The top comments on Weibo, underneath a post about the death toll by state media outlet Xinhua, all spoke out in support of authorities releasing these numbers.

“It’s good to seek truth from facts, I hope the deceased can rest in peace and condolences to those left behind,” the most popular comment said, with another saying: “The country really did all they could and paid a high price to protect the largest number of people possible.”

“Open and transparent,” was another recurring reply within the comment section, which was controlled and only displayed the comments that were selected by Xinhua (“以下为博主精选评论”).

On TikTok (Douyin), the topic also attracted online discussions, with some threads less controlled than the Xinhua one, such as one underneath a post by the China Business Newspaper (华商报): “This number only counts hospital [deaths], there’s still those who died at home. I hope there’s no illness in heaven,” one Douyin user wrote, another one adding: “This data is not clear. Going back home to the countryside, the whole journey to the county town, there were really too many funerals.”

There were also many commenters sharing their own stories about loved ones they have lost. “This morning, my maternal grandfather passed away because of Covid, I no longer have a grandfather now, it’s so hard to bear.” “My grandfather died, he passed away at home,” others shared.

“Among these deaths is my husband, he was only 32 years old,” one woman wrote.

The fact that China’s recent data on Covid-related deaths only counts those patients who were hospitalized is something that is mentioned a lot by Chinese netizens, who suggest the actual number of deaths must be much higher if it would include those who died at home. Other comments also suggested that the number of deaths in the hospitals might also be underreported, asking for more clarifications on how these deaths had been counted.

This was something that was also reiterated by the well-known political commentator Hu Xijin (@胡锡进), who published a commentary on the issue on Saturday. He wrote that the recent numbers should be regarded as “incomplete statistics” (“不完全统计”) at a time when accurately counting the deaths in the midst of this Covid outbreak is very difficult. Authorities therefore only released the number of Covid-related hospital deaths in a “great effort to be objective.”

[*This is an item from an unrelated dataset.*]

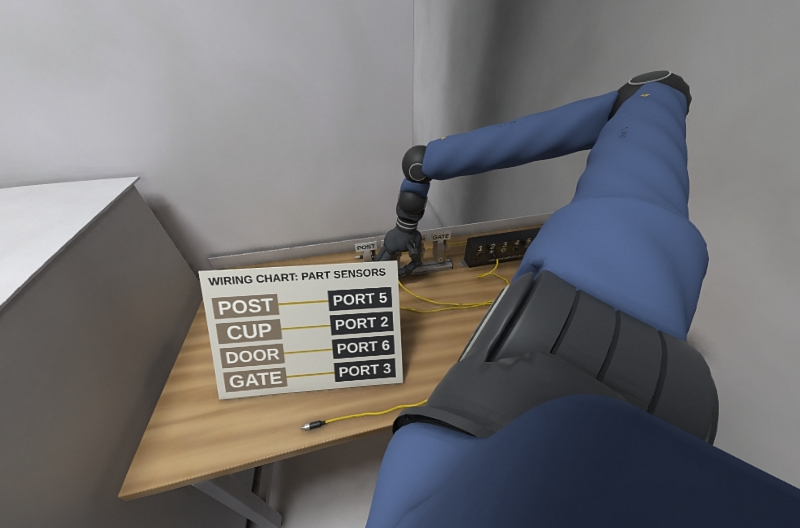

But the well-known blogger ‘Burn Superman Abao’ (@烧伤超人阿宝), a burn specialist at a Beijing hospital, suggested that the numbers do not make a lot of sense:

In 2021, we had a total of 36,570 hospitals in the entire country, including 3275 tertiary hospitals; 10,848 secondary hospitals; 12,649 primary hospitals; 9798 non-classified hospitals. During the epidemic, most hospitals fully opened and all departments treated patients with respiratory problems in order to take on this epidemic wave. What’s the concept of 60,000 Covid-related deaths in hospitals in over a month? If we assume all deaths occurred in secondary and tertiary hospitals and other hospitals had no deaths, then in five weeks’ time, every secondary or lower-level hospital in China only had an average number of 4 patients dying of Covid. In other words, on average, less than one patient per week per hospital dying of Covid.”

Later, the post was no longer online and his account was temporarily locked. On Sunday, the doctor wrote: “I won’t say anything else. I feel drained.”

Some also refuted Abao’s critique, saying that many tertiary hospitals in places such as Suzhou, Hangzhou or Hefei were not nearly as crowded as those in Beijing, Shanghai, or Guangzhou, and that his claims could not be backed up by data.

One Weibo user wondered: “Is it possible, 60,000? Actually, it is not difficult to count the number [of deaths] – the crematoriums have all the data.”

Besides the discussions on the accuracy of China’s Covid death toll, there are also many commenters who just want to express sympathies and grief over all the lives that are lost: “I just hope they can rest in peace.”